During Check, Data Melody compiles and validates that language against accessible schema and verified Data Labels. During Publish, the checked result becomes a versioned team contract. Draft edits never silently change live answers.

Only the active published version reaches Chat AI.

Figure 3 — Business Context lifecycle: Author → Map → Check → Publish → Answer.

WITHOUT CONTEXT VS. WITH CONTEXT

Without Business Context

Terminology is inferred from column names and sample values. KPI formulas and join paths are generated case by case. Units may be guessed. The final number can look polished even when the definition is wrong.

With Business Context

Approved team language guides the formula, date range, aggregation grain, denominator, unit, and join logic. The answer becomes easier to reproduce and easier to challenge.

The goal is not to make AI sound more certain.
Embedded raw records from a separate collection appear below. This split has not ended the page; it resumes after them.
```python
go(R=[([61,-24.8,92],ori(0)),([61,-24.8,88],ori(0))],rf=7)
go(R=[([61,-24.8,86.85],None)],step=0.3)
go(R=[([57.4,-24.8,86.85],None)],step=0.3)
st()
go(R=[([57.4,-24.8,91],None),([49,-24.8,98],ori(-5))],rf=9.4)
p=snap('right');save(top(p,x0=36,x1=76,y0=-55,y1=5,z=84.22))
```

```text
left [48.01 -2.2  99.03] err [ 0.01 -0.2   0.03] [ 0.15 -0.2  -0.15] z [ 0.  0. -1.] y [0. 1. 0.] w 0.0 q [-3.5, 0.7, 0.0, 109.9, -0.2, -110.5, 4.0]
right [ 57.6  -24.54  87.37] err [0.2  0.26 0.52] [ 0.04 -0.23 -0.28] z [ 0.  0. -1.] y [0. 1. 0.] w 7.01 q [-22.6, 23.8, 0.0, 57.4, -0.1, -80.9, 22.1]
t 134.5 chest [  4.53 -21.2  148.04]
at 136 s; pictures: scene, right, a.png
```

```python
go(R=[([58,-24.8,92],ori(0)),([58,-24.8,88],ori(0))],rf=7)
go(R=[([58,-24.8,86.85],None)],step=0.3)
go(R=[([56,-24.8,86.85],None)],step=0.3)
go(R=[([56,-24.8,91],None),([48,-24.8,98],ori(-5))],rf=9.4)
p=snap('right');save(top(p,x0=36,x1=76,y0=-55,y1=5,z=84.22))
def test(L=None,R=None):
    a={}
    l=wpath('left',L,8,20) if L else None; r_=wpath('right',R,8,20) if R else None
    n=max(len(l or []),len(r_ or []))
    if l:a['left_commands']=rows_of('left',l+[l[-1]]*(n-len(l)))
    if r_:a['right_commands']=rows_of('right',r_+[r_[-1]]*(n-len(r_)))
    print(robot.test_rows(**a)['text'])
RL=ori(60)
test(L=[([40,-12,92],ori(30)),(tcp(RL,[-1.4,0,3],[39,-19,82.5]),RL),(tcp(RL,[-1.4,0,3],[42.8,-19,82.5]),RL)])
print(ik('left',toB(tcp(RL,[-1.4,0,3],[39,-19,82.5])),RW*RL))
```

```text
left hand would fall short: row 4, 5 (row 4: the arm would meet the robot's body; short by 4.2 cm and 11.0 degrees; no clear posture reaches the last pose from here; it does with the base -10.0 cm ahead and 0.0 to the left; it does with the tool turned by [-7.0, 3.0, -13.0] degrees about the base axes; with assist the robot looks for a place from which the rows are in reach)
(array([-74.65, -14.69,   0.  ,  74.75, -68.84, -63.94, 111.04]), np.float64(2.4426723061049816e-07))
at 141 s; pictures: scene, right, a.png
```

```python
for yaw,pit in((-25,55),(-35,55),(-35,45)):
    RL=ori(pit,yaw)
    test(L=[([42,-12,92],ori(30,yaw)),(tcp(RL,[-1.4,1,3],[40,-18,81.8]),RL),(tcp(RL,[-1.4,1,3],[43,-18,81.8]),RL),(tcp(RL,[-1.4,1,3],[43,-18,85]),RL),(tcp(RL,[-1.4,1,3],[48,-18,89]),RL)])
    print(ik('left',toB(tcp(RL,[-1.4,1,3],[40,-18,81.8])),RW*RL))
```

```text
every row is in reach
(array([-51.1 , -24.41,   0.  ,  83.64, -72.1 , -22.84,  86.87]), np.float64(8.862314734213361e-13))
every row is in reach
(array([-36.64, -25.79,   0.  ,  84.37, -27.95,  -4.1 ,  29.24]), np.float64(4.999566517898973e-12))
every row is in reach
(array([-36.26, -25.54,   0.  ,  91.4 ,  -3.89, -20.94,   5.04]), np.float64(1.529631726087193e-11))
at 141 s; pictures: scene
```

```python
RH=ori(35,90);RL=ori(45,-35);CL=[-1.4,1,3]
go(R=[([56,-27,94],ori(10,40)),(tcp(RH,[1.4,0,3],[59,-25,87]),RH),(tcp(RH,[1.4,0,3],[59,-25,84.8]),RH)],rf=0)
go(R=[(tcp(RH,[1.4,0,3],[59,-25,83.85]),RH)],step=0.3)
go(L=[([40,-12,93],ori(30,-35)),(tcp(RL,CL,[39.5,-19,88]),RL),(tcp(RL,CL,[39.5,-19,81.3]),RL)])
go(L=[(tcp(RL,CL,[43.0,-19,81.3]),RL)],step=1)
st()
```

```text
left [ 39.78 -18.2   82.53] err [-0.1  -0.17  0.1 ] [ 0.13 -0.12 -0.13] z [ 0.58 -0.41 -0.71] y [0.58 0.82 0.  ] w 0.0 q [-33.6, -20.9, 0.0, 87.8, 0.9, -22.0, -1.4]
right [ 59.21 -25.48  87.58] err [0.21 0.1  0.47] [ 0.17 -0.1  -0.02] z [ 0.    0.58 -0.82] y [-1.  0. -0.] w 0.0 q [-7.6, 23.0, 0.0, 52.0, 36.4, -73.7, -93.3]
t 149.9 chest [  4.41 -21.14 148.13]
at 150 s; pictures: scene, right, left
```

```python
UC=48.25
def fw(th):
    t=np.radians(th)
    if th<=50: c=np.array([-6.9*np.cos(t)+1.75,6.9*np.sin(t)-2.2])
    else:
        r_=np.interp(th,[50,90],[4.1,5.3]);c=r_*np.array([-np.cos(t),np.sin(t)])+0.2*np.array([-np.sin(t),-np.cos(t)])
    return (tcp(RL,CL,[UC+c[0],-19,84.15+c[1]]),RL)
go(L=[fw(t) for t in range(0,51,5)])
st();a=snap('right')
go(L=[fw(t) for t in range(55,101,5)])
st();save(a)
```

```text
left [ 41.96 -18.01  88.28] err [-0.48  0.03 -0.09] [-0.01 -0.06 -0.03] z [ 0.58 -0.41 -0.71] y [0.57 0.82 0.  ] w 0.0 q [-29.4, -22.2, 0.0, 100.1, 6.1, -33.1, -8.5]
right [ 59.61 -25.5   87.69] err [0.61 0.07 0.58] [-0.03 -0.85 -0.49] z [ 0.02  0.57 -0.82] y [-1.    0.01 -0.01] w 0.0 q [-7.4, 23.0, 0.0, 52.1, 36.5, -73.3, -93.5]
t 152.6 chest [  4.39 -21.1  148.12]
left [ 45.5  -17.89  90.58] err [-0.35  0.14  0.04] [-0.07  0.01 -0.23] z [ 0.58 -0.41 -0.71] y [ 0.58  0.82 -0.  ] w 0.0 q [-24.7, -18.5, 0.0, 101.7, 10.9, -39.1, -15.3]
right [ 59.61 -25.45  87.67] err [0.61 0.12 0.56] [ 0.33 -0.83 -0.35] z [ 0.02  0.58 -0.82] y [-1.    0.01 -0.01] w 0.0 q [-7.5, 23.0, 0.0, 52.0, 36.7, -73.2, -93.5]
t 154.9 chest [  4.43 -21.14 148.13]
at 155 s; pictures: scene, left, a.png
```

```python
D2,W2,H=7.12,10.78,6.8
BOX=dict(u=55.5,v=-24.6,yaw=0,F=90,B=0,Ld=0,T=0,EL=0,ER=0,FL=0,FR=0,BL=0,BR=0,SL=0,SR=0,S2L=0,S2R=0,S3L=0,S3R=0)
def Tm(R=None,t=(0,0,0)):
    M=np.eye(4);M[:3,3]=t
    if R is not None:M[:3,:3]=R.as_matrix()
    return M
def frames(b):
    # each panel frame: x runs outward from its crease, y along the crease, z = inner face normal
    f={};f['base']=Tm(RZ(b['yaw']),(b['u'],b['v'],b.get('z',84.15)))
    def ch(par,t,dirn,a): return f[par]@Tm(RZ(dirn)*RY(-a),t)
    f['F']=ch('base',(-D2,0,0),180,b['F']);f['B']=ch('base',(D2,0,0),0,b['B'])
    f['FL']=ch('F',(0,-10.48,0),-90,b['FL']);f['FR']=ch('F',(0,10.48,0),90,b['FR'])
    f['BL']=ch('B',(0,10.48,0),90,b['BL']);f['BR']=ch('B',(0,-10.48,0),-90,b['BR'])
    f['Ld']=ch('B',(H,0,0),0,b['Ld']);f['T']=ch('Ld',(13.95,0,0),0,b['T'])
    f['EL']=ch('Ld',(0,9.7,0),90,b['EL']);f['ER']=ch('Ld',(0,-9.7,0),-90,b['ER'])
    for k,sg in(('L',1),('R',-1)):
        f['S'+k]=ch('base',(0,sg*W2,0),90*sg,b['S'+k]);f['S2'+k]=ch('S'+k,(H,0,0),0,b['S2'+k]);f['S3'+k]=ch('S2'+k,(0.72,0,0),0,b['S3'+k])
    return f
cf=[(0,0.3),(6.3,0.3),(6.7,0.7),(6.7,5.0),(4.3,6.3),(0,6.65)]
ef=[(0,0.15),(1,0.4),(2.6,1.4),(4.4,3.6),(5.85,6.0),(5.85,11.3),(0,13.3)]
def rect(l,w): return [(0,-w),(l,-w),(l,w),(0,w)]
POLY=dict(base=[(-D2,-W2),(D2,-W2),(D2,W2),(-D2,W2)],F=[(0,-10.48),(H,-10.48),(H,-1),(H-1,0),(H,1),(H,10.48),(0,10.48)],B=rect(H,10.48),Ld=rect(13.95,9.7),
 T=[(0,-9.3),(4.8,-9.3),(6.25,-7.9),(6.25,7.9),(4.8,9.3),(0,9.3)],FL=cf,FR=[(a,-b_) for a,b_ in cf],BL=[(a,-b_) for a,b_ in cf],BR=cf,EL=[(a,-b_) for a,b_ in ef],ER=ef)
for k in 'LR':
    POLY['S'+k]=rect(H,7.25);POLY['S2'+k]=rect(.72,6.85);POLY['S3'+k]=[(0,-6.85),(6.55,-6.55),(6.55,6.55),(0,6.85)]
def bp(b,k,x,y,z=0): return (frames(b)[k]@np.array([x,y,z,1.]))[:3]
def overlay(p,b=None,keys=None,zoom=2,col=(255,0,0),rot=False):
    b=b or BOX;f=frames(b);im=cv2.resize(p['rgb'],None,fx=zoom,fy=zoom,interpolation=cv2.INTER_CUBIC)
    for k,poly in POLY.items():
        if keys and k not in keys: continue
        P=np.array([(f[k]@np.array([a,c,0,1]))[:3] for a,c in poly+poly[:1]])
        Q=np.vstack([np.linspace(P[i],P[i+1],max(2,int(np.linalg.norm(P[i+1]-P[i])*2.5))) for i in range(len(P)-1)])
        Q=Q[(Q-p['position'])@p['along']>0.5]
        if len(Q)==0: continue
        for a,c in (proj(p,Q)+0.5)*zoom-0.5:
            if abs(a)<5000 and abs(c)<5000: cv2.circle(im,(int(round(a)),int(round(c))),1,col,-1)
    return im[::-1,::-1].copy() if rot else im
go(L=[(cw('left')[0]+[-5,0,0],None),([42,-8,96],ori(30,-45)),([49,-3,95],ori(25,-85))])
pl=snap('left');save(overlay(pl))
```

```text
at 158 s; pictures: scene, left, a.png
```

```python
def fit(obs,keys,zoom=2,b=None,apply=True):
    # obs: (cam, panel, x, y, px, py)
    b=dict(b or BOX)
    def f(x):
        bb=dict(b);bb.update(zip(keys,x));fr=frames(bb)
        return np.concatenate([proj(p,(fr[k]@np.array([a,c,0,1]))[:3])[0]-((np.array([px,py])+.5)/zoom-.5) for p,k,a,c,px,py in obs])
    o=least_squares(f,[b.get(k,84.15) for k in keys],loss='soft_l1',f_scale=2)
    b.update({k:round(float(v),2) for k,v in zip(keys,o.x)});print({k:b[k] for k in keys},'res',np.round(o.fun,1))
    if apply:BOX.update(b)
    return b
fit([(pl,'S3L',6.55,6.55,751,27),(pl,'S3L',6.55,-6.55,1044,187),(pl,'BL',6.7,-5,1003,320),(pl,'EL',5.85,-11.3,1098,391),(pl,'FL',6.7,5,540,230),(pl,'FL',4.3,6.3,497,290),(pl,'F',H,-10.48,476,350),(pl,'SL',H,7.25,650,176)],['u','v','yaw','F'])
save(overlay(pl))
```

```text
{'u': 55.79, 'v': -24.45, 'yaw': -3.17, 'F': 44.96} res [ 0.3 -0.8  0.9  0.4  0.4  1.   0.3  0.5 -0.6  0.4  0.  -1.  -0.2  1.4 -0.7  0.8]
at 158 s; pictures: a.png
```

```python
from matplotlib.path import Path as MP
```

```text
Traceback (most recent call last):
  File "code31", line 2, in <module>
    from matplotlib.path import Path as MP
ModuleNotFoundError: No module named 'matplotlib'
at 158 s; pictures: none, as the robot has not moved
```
The goal is to give it the same definitions that analysts, sales teams, and decision-makers already use.

START WITH THE QUESTIONS THAT CREATE ARGUMENTS

A team does not need to document its entire business on day one.

Start with one metric that regularly creates disagreement:

  • What exactly counts as a response?

  • Is ROI a percentage or a multiple?

  • Which date defines the reporting period?

  • Should unmatched records be excluded or disclosed?

  • Does “revenue” mean booked revenue, invoiced revenue, or client sales value?

Write that definition, run Check, and compare the same question before and after publishing.

Your schema describes how data is stored. Business Context describes how your organization thinks.